Even as Aron struggled with the personal loss, his company Cohesity was hitting milestone after milestone. “I had two faces,” he remembers. One was of a son grieving his father, wishing he’d spent more time with him in his final days, and the other of a CEO toasting his company’s increasing success. What started as a company improving the world of backups expanded to every service it could logically reach—Cohesity had found its identity as a next-gen data management company, solving mass data fragmentation for its customers that included top banks, pharmaceutical companies, and hospitals. Two months after Aron’s father passed, Business Insider reported that he took the entire company to Maui as a show of gratitude for their strong growth in the previous quarter. 

“To be a CEO is a very lonely job.”

MOHIT ARON

Today, Cohesity is a more complex data management platform than even Aron might have imagined, where customers can access and manage multiple services across data centers, the cloud and the edge, all through a single UI. It also helps organizations with compliance to address regulations like the General Data Protection Regulation (GDPR). 

But increasingly it’s the company’s ransomware protection that pulls in clients from around the world. In late 2020, hackers attacked a regional hospital in the United States, demanding millions in ransom and threatening to disrupt patients’ care. Although the hospital’s enterprise backups, including patient records, were encrypted, the Cohesity system had created immutable backup snapshots that the hospital recovered in a very short period of time. It meant that important data was not lost, the hospital didn’t have to pay a dime in ransom, and could continue to focus on the critical task of providing healthcare to patients.

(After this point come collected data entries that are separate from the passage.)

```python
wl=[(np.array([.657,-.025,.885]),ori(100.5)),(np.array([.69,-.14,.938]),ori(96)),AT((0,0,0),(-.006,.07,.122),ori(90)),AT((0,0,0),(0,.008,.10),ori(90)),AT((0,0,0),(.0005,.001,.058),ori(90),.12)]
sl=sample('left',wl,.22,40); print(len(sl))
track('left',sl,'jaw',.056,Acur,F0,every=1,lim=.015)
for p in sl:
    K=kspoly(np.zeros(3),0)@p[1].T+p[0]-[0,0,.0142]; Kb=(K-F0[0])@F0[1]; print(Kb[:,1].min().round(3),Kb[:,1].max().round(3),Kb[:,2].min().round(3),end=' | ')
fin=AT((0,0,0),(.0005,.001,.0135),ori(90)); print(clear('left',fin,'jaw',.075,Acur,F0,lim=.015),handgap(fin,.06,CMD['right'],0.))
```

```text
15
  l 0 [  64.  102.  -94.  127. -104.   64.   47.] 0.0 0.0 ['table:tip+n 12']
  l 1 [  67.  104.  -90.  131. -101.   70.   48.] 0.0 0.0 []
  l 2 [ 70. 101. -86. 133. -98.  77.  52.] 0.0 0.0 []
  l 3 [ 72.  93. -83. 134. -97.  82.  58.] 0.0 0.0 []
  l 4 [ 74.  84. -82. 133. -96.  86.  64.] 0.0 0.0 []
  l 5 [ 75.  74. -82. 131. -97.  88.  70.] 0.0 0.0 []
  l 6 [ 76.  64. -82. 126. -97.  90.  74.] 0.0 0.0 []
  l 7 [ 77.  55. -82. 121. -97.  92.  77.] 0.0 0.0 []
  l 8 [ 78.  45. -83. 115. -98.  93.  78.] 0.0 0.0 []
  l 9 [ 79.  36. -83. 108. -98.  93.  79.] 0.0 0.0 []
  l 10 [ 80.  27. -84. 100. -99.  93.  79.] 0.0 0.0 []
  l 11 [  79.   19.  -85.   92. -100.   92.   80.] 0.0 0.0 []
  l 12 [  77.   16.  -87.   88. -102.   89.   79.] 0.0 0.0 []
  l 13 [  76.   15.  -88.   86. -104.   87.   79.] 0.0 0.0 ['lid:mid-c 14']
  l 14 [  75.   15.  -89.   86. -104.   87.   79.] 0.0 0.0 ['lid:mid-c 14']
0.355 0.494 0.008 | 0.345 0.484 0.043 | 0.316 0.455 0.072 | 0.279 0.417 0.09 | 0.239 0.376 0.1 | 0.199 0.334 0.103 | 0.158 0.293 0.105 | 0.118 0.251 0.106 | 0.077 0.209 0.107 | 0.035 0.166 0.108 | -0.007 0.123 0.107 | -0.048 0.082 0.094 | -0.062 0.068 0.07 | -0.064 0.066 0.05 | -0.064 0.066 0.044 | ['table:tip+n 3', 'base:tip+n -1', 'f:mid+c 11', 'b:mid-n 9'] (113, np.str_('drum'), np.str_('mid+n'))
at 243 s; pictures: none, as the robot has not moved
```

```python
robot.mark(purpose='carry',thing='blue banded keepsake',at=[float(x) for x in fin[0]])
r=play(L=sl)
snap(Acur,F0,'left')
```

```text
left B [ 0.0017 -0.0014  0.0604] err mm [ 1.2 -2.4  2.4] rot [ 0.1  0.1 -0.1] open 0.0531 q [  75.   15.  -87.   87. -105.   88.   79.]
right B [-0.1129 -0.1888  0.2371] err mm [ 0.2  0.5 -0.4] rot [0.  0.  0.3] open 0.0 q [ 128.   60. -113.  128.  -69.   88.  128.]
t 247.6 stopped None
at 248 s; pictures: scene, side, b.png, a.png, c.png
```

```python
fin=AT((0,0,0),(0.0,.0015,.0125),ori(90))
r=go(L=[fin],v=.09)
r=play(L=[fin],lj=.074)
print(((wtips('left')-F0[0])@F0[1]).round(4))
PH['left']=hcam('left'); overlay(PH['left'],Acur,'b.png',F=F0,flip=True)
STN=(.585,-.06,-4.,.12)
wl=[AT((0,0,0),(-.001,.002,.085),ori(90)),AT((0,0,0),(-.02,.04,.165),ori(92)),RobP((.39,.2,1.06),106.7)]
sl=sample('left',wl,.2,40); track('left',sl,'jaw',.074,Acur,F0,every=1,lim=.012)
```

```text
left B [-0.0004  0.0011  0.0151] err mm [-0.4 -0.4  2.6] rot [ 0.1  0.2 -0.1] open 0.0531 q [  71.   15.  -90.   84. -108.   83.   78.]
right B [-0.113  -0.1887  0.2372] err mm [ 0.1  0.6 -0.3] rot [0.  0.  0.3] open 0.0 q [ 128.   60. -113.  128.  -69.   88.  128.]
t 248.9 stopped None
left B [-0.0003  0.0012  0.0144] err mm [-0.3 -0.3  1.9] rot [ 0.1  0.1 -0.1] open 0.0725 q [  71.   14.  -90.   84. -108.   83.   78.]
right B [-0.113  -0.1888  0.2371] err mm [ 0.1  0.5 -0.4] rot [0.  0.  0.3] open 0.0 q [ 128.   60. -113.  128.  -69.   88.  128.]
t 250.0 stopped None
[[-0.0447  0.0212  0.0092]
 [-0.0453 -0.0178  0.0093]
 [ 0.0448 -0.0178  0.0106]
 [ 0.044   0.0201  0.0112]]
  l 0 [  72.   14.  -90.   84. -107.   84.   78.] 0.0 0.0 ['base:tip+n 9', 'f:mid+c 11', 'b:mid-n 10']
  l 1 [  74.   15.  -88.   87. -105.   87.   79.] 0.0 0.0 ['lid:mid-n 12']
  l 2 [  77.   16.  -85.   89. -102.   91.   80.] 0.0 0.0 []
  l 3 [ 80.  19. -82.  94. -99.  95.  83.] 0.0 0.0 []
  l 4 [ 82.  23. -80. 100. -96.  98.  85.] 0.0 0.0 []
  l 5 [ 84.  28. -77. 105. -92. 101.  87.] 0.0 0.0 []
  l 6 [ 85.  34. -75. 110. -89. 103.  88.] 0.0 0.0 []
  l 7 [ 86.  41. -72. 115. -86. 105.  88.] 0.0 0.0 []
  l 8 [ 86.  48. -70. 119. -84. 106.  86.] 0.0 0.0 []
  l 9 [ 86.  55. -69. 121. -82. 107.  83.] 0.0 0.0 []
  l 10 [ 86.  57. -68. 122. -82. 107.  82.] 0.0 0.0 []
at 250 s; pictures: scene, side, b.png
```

These days, Aron oversees a team that, as of July 31, 2021, numbers over 1,600 globally, and a customer base that includes some of the world’s largest Fortune 500 companies. Although operating a global business in an evolving technical landscape and increasingly fractured world is something Aron has grown more comfortable with, he still admits that “to be a CEO is a very lonely job.” But he takes comfort in the fact that Cohesity’s culture is thriving, and, he hopes, he’s become a more mindful leader along the way.

His vision, to bring order to the world of data management, has no clear endpoint—ransomware attacks will inevitably become more sophisticated; data will grow exponentially. But it’s there, in the chaos, that Aron feels most comfortable; it is a battle well worth fighting.